キメラオリゴキャッピング法とは

キメラオリゴキャッピング法は、我々が開発した第一号の完全長cDNAライブラリー作製技術です。基本となる考え方は、オリゴキャッピング法と同じです。すなわち、完全なmRNAのキャップ構造をオリゴヌクレオチドで置換して、完全なmRNAを選別したのち、cDNA合成を行うというものです。オリゴキャッピング法との違いは、オリゴリボヌクレオチドの代わりにDNA-RNAキメラオリゴヌクレオチドを用いることと、第一鎖cDNAを合成するのにdT-アダプタープライマーの代わりにベクタープライマーを用いることです。オリゴキャッピング法とOkayama-Berg法を組み合わせた方法といえます。開発の経緯と結果は、Nucleic Acids Symposium Series（K93-4）とGene（K94-4）の論文紹介に掲載しました。

オリゴキャッピング法との比較

オリゴキャッピング法との最も大きな違いは、PCR工程を含まないことです。さらに、cDNAが一本鎖になる工程がない、制限酵素によるcDNAの切断が起こらない、cDNAのサイズ分画を行わないことから、これらの工程が原因で起こるオリゴキャッピング法の欠点の多くは解決されます。ただ、mRNAの処理工程は同じなので、この工程で起こるmRNAの分解の可能性は残ります。また、ベクタープライマーを調製する必要があるという問題もあります。

完全長率は約80％とオリゴキャッピング法と同程度でしたが、総RNA用いてキャッピングを行いmRNAの分解を抑制すれば、もっと高くなる可能性があります。

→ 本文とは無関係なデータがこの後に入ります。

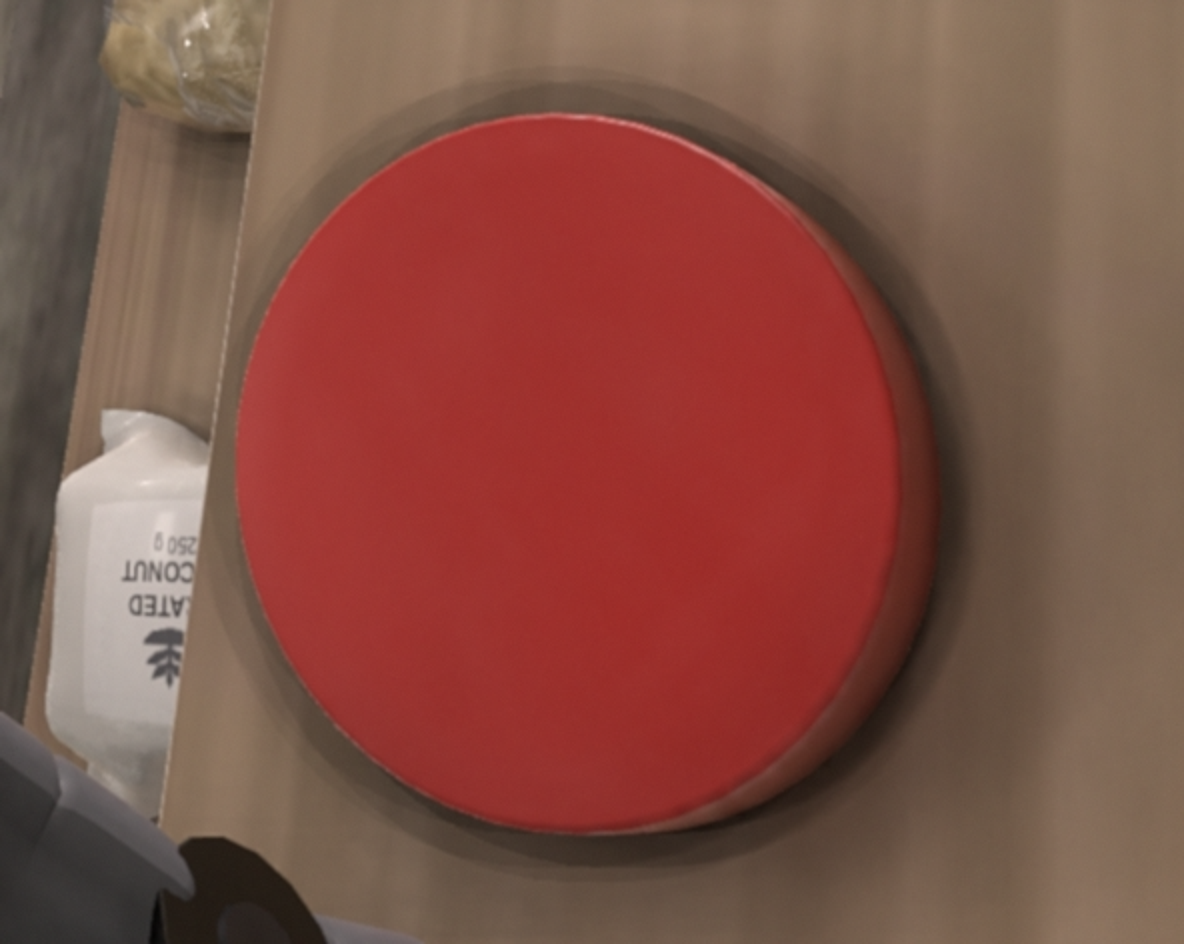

cDNAのサイズ分画や制限酵素切断を行わないので、サイズバイアスはかからず、短鎖遺伝子cDNAから長鎖遺伝子cDNAまで網羅的に取得できます。ベクタープライマーを使用したことで、長鎖遺伝子cDNAのクローン化も容易になります。

特許取得

この方法は、相模中研で培ってきた技術に基づきKASTのプロジェクトで開発されました。そこで、特許は両者の共同出願となりました。日本のみでなく米国をはじめヨーロッパにおいても特許が成立しました。日本ではライセンスを希望する会社は現れませんでしたが、2001年、ヨーロッパの某社との間にライセンス契約が成立しました。この方法で作製されたヒト完全長cDNAライブラリーが、日本におけるヒトcDNAプロジェクトのさきがけとして貢献していることや、海外へライセンスされたことが評価され、平成15年度全国発明表彰において発明賞を受賞することができました。

その後の展開

KASTプロジェクト終了後、相模中研では、各種ヒト細胞からこの方法を用いて完全長cDNAライブラリーを作製し、その大規模塩基配列決定を行い、その中から医薬品開発につながると思われるクローンを選び、機能解析を実施しました。特に、プロテジーンというベンチャー企業と共同で、分泌タンパク質や膜タンパク質に焦点を当てて解析を進めました。

それまで蓄積したヒト遺伝子cDNAの機能解析を進めることを模索していた時に、新技術開発事業団のERATO事業に採用され、「加藤たん白生態プロジェクト」を立ち上げることができました。それまで収集したヒト完全長cDNAコレクションを用いて、新しいタンパク質の機能解析並びにそのための新手法の開発を実施しました。

ERATOプロジェクト終了後、私は相模中研から国立障害者リハビリテーションセンター研究所に移籍しました。そこでは網膜色素変性症の原因遺伝子探索の一環としてキメラオリゴキャッピング法を用いたヒト網膜組織の完全長cDNAライブラリーの解析を計画しました。その過程でキメラオリゴキャッピング法よりも格段に優れたベクターキャッピング法の開発に成功したので、以後キメラオリゴキャッピング法を使用する機会はありませんでした。しかし、この方法を用いて世界で初めて完全長cDNAライブラリーの解析を提唱し実践したことで、キメラオリゴキャッピング法の役割は果たせたと考えています。